Chemical genomics to combat Fusarium and mitigate DON production in Fusarium graminearum

Principal Investigator: Rajagopal Subramaniam

Research Institution: Ottawa Research and Development Centre, Agriculture and Agri-Food Canada (AAFC)

Timeline: January 2014 – March 2018


  • Determine the efficacy of bio-fungicide compounds to combat Fusarium Head Blight (FHB) with respect to application timing, dosage of bio-fungicide compounds and Fusarium graminearum strains with different chemotypes (3-ADON, 15-ADON and NIV).
  • Identify bio-fungicide compounds that mitigate deoxynivalenol (DON) production.


  • The identification of environmentally friendly bio-pesticides that mitigate Fusarium growth and DON production.
  • The identification of biochemical pathways involved in fungal growth and mycotoxin production.
  • The identification of synthetic bio-fungicide cocktails that provide Canadian farmers with novel strategies to combat current and emerging diseases.

Scientific Summary:

Fusarium graminearum is an economically significant pathogen of cereal crops, such as wheat, barley, maize, oats and rye, that causes Fusarium head blight (FHB) disease. FHB is also accompanied by the accumulation of various mycotoxins that represent a serious health issue when present at high concentrations. Although fungicide treatments and improved agronomic practices can help to reduce the Fusarium problem in low to moderate infection years, epidemic prevention requires an integrated management approach. In Canada, there are only few active ingredients registered to suppress F. graminearum as a foliar or seed treatment in cereals.
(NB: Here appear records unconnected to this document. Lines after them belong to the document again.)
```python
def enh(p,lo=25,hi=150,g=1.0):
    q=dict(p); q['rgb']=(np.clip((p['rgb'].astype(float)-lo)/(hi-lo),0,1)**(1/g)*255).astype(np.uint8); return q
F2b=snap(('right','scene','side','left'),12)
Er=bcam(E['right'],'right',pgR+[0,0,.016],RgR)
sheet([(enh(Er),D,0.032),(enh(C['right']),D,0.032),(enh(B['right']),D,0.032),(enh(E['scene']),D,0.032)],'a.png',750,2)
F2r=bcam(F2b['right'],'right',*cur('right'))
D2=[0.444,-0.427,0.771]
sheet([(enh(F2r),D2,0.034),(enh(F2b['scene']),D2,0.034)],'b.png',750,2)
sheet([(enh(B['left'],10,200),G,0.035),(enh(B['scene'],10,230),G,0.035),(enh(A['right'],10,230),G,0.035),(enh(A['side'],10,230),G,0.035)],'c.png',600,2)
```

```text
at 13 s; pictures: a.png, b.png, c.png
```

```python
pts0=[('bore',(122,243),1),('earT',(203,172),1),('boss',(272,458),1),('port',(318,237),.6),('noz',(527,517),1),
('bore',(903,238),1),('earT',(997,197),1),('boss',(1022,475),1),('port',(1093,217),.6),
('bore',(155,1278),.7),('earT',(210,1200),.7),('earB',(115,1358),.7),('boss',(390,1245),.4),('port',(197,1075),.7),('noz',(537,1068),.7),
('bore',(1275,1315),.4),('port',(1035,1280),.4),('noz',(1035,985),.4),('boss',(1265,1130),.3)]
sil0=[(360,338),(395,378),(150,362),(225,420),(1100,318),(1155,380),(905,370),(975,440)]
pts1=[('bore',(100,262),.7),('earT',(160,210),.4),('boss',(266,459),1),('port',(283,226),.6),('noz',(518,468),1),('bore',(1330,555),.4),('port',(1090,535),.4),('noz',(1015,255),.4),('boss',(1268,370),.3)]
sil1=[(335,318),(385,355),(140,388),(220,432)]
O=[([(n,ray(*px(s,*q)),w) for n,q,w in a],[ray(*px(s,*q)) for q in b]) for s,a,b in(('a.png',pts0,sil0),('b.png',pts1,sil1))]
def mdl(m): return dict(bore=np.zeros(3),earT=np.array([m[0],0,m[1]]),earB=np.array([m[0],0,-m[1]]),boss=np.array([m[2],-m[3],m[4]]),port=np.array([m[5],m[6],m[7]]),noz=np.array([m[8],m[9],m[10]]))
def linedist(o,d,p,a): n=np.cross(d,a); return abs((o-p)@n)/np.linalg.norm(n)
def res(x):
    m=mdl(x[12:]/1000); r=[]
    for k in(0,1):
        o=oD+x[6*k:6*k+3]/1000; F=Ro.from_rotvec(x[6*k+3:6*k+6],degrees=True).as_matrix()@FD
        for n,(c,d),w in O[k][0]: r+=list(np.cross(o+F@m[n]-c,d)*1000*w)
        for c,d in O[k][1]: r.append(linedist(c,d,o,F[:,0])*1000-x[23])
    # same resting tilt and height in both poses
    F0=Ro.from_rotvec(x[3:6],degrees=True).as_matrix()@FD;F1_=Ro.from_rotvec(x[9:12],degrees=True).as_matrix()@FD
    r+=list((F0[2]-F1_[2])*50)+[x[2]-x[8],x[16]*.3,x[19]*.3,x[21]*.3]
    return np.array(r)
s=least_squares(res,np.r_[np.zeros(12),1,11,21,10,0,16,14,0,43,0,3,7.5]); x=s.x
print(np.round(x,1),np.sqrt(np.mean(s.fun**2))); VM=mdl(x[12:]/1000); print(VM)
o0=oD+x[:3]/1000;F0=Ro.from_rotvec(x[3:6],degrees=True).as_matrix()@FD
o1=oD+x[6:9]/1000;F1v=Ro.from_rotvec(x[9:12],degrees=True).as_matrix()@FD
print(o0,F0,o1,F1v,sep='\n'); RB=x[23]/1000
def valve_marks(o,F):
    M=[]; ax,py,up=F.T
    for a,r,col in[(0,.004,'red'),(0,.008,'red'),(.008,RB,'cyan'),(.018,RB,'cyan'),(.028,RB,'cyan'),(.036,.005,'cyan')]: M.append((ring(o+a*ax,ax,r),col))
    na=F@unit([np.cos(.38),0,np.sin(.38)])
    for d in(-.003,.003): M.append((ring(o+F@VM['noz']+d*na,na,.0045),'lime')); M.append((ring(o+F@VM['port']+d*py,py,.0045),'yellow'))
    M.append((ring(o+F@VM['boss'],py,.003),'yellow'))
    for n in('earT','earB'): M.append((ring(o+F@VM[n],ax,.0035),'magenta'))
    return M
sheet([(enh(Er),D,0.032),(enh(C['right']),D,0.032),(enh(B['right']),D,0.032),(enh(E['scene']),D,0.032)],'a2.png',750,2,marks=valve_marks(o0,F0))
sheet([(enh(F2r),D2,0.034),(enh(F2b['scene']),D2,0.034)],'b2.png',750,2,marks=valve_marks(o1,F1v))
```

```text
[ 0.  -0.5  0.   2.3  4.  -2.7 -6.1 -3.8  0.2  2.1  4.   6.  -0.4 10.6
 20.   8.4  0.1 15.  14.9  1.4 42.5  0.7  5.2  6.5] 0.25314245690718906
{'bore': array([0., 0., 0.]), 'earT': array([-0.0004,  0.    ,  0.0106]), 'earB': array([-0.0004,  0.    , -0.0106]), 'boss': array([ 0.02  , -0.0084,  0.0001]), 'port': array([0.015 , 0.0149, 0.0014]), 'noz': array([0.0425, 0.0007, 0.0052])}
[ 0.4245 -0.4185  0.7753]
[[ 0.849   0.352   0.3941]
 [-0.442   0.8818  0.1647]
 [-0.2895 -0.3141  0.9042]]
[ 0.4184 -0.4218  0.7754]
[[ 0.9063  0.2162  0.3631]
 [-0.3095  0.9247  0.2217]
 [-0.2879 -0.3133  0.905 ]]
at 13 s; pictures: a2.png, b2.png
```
Chemical genetics can be used to develop and deploy new bio-pesticides that are both environmentally friendly and more importantly, specific to the pathogen to be controlled. Chemical genetics is based on the ability of small chemical compounds to bind to biological molecules and alter their function. We developed a high throughput screening strategy and have identified eight families of compounds that mitigated Fusarium growth and interfered with DON production. One compound, Antofine, isolated from a plant species Vincetoxicum rossicum, showed in greenhouse studies approximately a 40% reduction in FHB symptoms on wheat heads when sprayed with Antofine prior to Fusarium infection. By using yeast as a model organism, we have also identified six target genes of Antofine in Fusarium. Since these genes are responsible for fungal growth, it will enable us to develop a designer cocktail suitable to combat FHB and other fungal-caused diseases and reduce mycotoxin contamination.

Final Results:

The fungal target of Antofine was identified as RRD1, part of the Target of Rapamycin (TOR) pathway in Yeast and Fusarium (Mogg et al., 2019). In addition to Antofine, nine compounds belonging to eight distinct chemical families were identified. TOR is an important pathway conserved in all eukaryotes and, as such, nine compounds representing from each chemical family group were studied for their interaction with the TOR pathway. Ongoing studies may uncover additional inhibitors of the TOR pathway, which will be pursued for commercial potential.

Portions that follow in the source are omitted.